Als het gedicht erop gericht is het huis van David te vestigen, schiet het uiteindelijk tekort in dat doel. Er zijn nog steeds vragen die gesteld moeten worden. Door deze vragen op te werpen wijst het gedicht verder dan het huis van David naar de heerschappij van God. De volle betekenis ervan overstijgt de onmiddellijke bedoelingen.

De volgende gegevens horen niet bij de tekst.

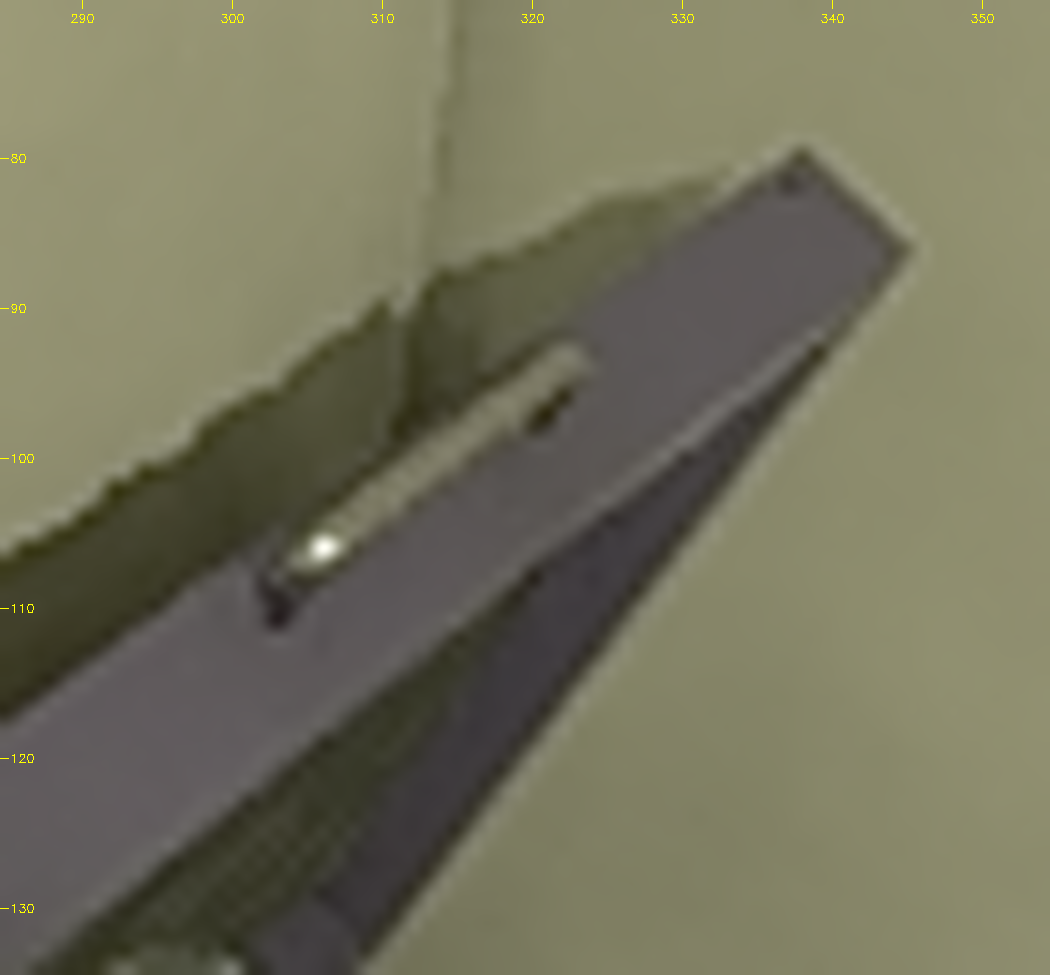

Predikanten zouden deze dynamiek kunnen verklaren door een vergelijking te maken met de oprichtingsdocumenten van de Verenigde Staten. De Onafhankelijkheidsverklaring pleit voor het recht om een nieuwe natie te stichten – tegen de rechtsstaat in – door een beroep te doen op een reeks “vanzelfsprekende” waarheden. Daaronder is de waarheid dat “alle mensen gelijk zijn geschapen”. De grenzen van de bedoelingen van de stichters met deze clausule blijken uit de definitie in de grondwet van een tot slaaf gemaakt persoon als drievijfde van een mens. De Verklaring legitimeert de natie die door de Grondwet is opgericht, maar veroordeelt haar ook. Zij wacht op de komst van een profeet als Martin Luther King, die de cheque die zij zonder kennis van zaken uitschrijft, aangrijpt en met een nieuwe eis tot betaling komt. Davids orakel over de rechtvaardige heerser biedt soortgelijke middelen aan profeten die later zullen komen. Net als de stichters van de Verenigde Staten zegt David meer dan hij weet.

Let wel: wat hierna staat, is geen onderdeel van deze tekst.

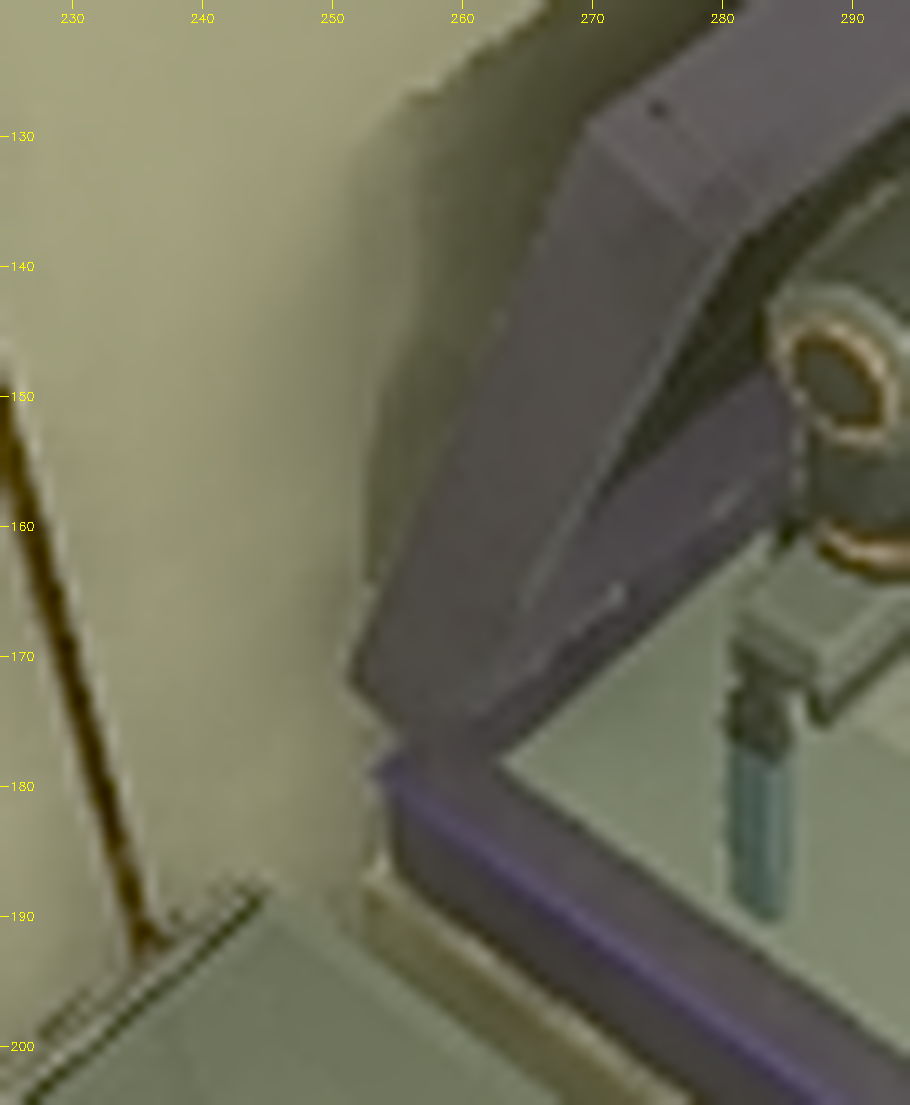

Het kan verleidelijk zijn voor predikers om onszelf op te werpen als profeten die al die oude, gewaagde beweringen oproepen en ze omzetten in eisen tot gerechtigheid. Dat werk is nodig, en predikers moeten het op zich nemen. Maar we moeten onszelf ook herinneren als mensen als David.
Wanneer we proberen het Evangelie te verkondigen, wanneer we durven te zeggen dat de geest van de HEER door ons spreekt, zullen we merken dat we meer zeggen dan we weten. We zullen merken dat we woorden spreken waarvan de volle betekenis alles te boven gaat wat we ons kunnen voorstellen. We zullen woorden spreken die ons oordelen, terwijl ze Gods verlossende liefde voor ons, en voor de hele wereld, opnieuw verkondigen.